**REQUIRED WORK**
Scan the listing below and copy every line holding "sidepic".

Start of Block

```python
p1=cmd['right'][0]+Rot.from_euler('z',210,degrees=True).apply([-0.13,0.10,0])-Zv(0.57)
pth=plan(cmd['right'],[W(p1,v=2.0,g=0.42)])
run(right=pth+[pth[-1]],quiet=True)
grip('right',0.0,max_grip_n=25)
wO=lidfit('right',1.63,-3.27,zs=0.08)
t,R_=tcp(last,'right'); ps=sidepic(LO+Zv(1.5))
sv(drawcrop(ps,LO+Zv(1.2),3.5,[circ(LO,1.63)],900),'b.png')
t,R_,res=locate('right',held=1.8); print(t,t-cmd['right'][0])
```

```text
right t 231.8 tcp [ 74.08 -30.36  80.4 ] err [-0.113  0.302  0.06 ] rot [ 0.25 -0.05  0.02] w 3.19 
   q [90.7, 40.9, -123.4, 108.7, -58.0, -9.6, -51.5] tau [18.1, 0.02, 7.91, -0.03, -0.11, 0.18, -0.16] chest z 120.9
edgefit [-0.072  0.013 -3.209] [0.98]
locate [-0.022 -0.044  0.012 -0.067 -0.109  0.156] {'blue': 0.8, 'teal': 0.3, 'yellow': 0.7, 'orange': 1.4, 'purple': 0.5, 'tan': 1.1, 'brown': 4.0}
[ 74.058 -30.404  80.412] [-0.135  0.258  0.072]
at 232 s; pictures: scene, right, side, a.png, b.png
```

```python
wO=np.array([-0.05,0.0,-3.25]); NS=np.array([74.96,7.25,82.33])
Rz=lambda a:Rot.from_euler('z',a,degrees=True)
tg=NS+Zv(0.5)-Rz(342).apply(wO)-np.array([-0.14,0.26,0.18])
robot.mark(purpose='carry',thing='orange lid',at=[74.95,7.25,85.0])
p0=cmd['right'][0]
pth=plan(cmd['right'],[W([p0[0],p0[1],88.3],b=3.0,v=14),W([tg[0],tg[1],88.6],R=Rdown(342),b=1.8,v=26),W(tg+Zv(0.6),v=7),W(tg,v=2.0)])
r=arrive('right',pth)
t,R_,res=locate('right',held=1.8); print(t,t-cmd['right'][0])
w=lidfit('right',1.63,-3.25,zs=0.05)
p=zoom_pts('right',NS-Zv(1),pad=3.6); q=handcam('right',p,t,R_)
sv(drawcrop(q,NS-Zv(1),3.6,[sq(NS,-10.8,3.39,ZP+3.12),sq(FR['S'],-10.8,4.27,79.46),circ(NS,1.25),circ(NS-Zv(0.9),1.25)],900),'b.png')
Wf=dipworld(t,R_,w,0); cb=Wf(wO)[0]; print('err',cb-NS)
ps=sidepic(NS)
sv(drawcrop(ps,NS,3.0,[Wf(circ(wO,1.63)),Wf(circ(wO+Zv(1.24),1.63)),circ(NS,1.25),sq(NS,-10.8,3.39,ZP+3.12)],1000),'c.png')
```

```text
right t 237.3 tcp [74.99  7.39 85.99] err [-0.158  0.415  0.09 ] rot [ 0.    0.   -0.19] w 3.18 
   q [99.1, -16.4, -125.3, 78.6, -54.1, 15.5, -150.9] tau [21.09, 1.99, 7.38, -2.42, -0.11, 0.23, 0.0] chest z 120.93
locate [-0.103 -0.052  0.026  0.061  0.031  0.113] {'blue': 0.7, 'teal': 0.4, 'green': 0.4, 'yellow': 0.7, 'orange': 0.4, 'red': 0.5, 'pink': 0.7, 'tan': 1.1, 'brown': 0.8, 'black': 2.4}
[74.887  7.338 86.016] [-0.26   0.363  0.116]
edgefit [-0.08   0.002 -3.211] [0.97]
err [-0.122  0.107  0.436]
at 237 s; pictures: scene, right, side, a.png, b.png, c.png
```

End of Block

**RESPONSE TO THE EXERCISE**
t,R_=tcp(last,'right'); ps=sidepic(LO+Zv(1.5))
ps=sidepic(NS)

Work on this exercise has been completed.